MC: What were some of the first projects that you worked on in that vein?

BB: We were maybe mid-way through the first Animals Within Animals record when I discovered plunderphonics, so the first experiments were on the first two AWIA releases (Yard Ape, and Mono a Mono).

MC: When ECC started, I think they were doing work using a simple dual-cassette system. Did you ever do any of that? I am stealing the name of one of your greatest hits, “Mash Smarter Not Harder,” to title this interview; was that track made using simple editing software? Because, by the time you made “Bust A Groove” (a similar sort of track) you’d decided to use Ableton, is that correct?

BB: A bunch of the first AWIA record was made on a 4-track, and at least a couple of those tracks used a pause-button sampling technique, so that was effectively dual-cassette. Also, a lot of my earliest video work was done with simple pause-button editing; I didn’t have access to real editing equipment, so I would just hook the camera up to a VCR and edit that way. On some of those I was very loose about where my edits were; I would just fast foward to some point at random on my source tape and copy a clip over The Mash Smarter Not Harder EP and the first few tracks I recorded for A Huge Smash were done in Adobe Audition. But after a while, it got to the point where I just had too many cuts and the program crashed. When I lost a track and had to start it over, I switched to Ableton, which not only performed better but also made it easier to sync my edits to the beat.

MC: Now what about your personal history of glitch music? This one is a bit harder to pin down, perhaps?

BB: Yeah I can’t name a particular moment when I discovered glitch music or a particular artist or release. It was probably something off of the Mille Plateaux label, if I had to guess. The early M^2 records were an influence for me, as well as early Kid606 (but not anything he’s done in the last 10 years). My favorites are Lesser, DISC, and Farmers Manual… anything by them is great. Ryoji Ikeda is really good, too.

MC: An old film projectionist once remarked to me that “digital failure is absolute.” I guess he was frustrated… when analog equipment falters it still often gives you something (some image, some sound) and can be worked with. Whereas sometimes with a digital system it’s more of a black box situation where it’s either on (‘one’) or it’s off (‘zero’). Does the glitch represent a sort of exception to this? Can you talk about glitch in the context of this–perhaps mistaken–notion that digital failure is “absolute?”

BB: I wouldn’t say that digital failure is always absolute. Sometimes it is, like clipping versus analog distortion, where you hit a sort of peak and can’t break things any further. But it depends on the system, and the assumptions that engineers make when designing systems. An obvious example would be your TV going to a blue screen when the picture is bad, instead of showing snow as they used to. There’s no technical reason why a TV has to do that. Hardware manufacturers decided that nobody would really want to watch a heavily distorted picture, and designed their devices not to show one. I like to say that glitch art is like dancing on the edge of a broken system. You want to break things enough that it affects the output, but not so much that your tools stop working or the system fails altogether.

MC: I have to say that “Fuck Windows” (your track composed entirely of Windows and Sim City samples) is one of my favorite audio pieces that you’ve done. What can you say about that one? …Are computer games what got you interested in fucking around with ‘data?’

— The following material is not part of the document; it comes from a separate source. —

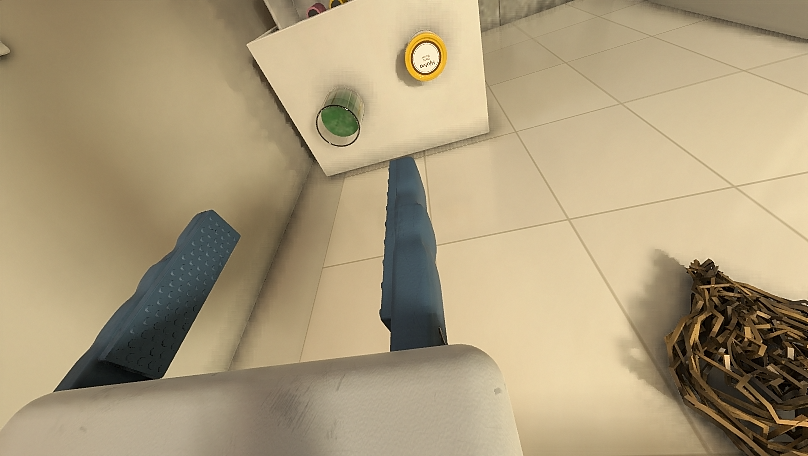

BB: I made “Fuck Windows” in 1996, and it came about in large part because I already had those sounds on my computer. It seems weird to think about now, but back then samples weren’t so easy to come by. You either had to rip them yourself from a CD (and being in college, I only had so many) or record them yourself using a shitty computer microphone. The system sounds and video game sound effects were practically the only WAV files I had, so it seemed natural to use them. …I started using data as audio around the same time, but it didn’t directly spin out of that track. I was using a program called Impulse Tracker to compose/arrange music on the computer. Going back to what I was saying earlier about assumptions: most programs assume that unrecognized file formats can’t be read (or they make you explicitly tell them how to interpret such files). Impulse Tracker assumed the opposite, and let you open any file on your hard drive as if it were a sample. I discovered that pretty quickly and spent hours just browsing through my computer, listening to all the data.

MC:Blue Screen of Death” is another one of my favorite audio works that you’ve done. You describe this kind of work as ‘data-bent’? What is your process for it?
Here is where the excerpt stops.